Interview Marie-Bernadette CLEENEWERCK

Dermatologue et Médecin du Travail

JDV : Quels sont les métiers en extérieur les plus touchés ?

M-B. : Les jardiniers, les paysagistes, les fleuristes, les maraîchers (qui s’occupent des panais, des artichauts, du céleri…), les horticulteurs (qui trient les bulbes d’oignon, les jacinthes), les agriculteurs, les métiers de la sylviculture : les forestiers, les bûcherons…

Tous les métiers du Bâtiment et des Travaux Publics (couvreurs, goudronneurs, bitumeurs, terrassiers, ouvriers des travaux de voiries…) sont exposés aux risques solaires Ultra-Violets, aux risques de cancers cutanés et parfois aux risques d’exposition à des produits phototoxiques. Cette liste de professions n’est pas exhaustive.

Pour s’en prévenir, le port d’E.P.I. (Équipement de Protection Individuelle) et le recours à une protection cutanée solaire sont indispensables (lunettes, chapeaux à larges bords, vêtements à manches longues, crèmes écrans solaires…).

Dans tous ces métiers existent par ailleurs des problèmes potentiels de dermatites de contact irritatives ou allergiques. Des tests épicutanés permettent de préciser la cause de ces diverses allergies ! Nous pouvons vous renseigner !

JDV : Quelles allergies cutanées constatez-vous pour des professionnels au printemps ou en été ?

M-B. : Au printemps et en été, des problèmes cutanés dus aux contacts avec les plantes peuvent être observés. Il existe d’abord des risques d’irritation de contact d’origine mécanique qui résultent de traumatismes de la peau, par exemple, par une épine ou une écharde, mais également des risques irritatifs chimiques dus aux composants des plantes (par exemple, les bulbes d’oignon, les jacinthes, les tulipes)…

Ces dermatites d’irritation peuvent aussi favoriser l’apparition de dermatites allergiques de contact. Ces dernières à type d’eczéma peuvent être constatées  avec les jonquilles, les narcisses, les alstroemerias, les primevères, les tulipes… mais aussi avec des mousses d’arbres (par exemple, avec le frullania qui est une mousse du chêne).

Les dermatoses de contact dues aux plantes s’appellent des phytodermatoses.

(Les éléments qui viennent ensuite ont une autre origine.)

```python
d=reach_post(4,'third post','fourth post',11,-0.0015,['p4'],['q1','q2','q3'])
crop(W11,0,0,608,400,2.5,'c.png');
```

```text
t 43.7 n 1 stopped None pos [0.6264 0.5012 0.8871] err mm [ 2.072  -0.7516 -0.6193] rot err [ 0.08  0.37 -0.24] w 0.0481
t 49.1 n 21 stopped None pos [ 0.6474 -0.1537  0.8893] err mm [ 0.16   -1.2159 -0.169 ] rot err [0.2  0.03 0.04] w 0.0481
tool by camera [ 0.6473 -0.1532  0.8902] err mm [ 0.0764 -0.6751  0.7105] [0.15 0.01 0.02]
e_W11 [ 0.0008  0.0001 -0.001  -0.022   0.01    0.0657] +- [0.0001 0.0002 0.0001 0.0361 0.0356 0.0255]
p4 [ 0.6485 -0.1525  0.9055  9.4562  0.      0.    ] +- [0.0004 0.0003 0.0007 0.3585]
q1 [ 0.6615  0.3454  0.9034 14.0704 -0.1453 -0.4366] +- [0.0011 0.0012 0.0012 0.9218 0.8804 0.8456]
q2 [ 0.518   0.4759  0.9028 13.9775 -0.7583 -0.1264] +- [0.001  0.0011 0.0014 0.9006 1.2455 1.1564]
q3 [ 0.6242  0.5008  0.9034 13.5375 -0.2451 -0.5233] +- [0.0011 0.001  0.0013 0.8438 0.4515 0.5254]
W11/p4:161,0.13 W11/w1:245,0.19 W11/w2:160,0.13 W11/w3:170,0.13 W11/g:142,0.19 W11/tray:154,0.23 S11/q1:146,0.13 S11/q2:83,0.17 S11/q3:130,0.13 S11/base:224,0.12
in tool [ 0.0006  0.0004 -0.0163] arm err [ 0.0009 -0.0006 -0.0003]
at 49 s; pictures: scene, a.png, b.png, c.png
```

Il existe également des dermatoses liées au rôle des UV solaires et des contacts cutanés concomitants avec des substances végétales. Celles-ci sont appelées photophytodermatoses. Certaines sont phototoxiques et entrainent, par exemple, la dermatite des prés (aussi appelée dermatite d’Oppenheim) qui se traduit par une éruption cutanée érythémateuse (rougeurs), bulleuse (« petites cloques ») et prurigineuse (démangeaisons). Ces lésions apparaissent chez des sujets exposés au soleil qui ont eu des contacts cutanés avec de l’herbe humide. Cette dermatose reproduit alors l’image de la plante (brins d’herbes ou nervures de feuilles) sur la peau insolée. Elle est favorisée par la transpiration, l’humidité ambiante ou la prise préalable d’un bain.

D’autres dermatites de contact phototoxiques sont quelquefois également observées comme la dermatite en « breloque » induite par des parfums ou des cosmétiques qui contiennent certaines substances végétales, appliquées sur la peau, puis exposées au soleil.

Il existe aussi, des photodermatites allergiques de contact avec divers végétaux ou bois. Il faut être en alerte dès les premiers symptômes pour les traiter et favoriser l’éviction des risques.

 

« Au printemps et en été, des problèmes cutanés dus aux contacts avec les plantes peuvent être observés. »

Une dermatite est une inflammation superficielle de la peau caractérisée par une rougeur, un œdème, parfois associée à des vésicules suintantes, des croûtelles, et des squames…

JDV : Quels produits professionnels sont à risques en été mais aussi en toute saison ? 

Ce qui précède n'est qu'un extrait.